A quelque distance de là j’aperçus effectivement, sur le sommet du talus, la croix de sinistre mémoire ; nous ne tardâmes pas à y arriver.

— Seigneur cavalier, me dit l’inconnu, vous mettriez le comble à vos bontés, si vous vouliez vous arrêter un instant au pied de cette croix.

— Pourquoi ? lui demandai-je, plus contrarié que je ne voulais le paraître de m’arrêter dans un endroit aussi suspect.

— Un instant, un seul instant, reprit le mutilé d’une voix suppliante, le temps de dire à celui dont elle recouvre la tombe que sa mort est vengée.

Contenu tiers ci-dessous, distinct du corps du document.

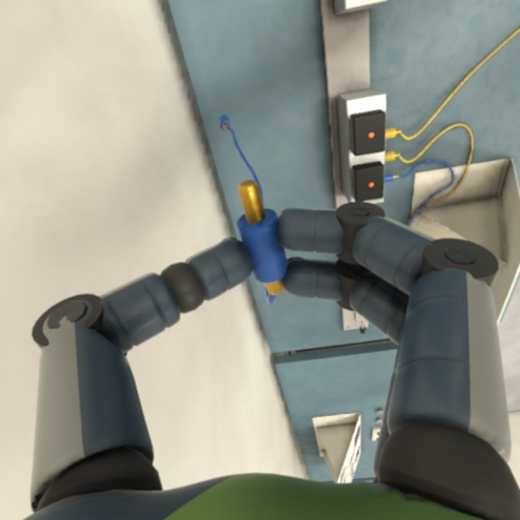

Sans attendre ma réponse, il se laissa glisser à terre, et, avec une agilité dont je ne l’aurais pas cru capable, il gravit en s’aidant des racines qui pendaient çà et là les flancs escarpés du ravin.

— Connaissez-vous donc, lui dis-je étonné, celui qui est enterré là ?

Il s’agenouilla, et me répondit d’une voix sourde en étouffant un sanglot douloureux:

— C’est mon fils assassiné qui dort sous cette tombe, seigneur cavalier.

Je me découvris devant cette croix, qui jetait comme un reflet funèbre sur le ravin déjà si désolé, et j’attendis. Quand le mutilé eut fait sa prière, il serra précieusement dans son sein quelques fleurs qu’il cueillit au pied de la croix, et remonta en croupe.

— Le pauvre enfant, me dit-il, a été plus faible que moi ; il est mort au dixième coup de couteau, car je les ai comptés, je ne comptais que les siens ! Ces mains mutilées, en le défendant, semblaient m’interdire tout espoir de vengeance, n’est-ce pas, seigneur cavalier ? et cependant elles m’ont suffi pour le venger.

— Vous êtes donc le gambusino Rivas ? lui dit Anastasio.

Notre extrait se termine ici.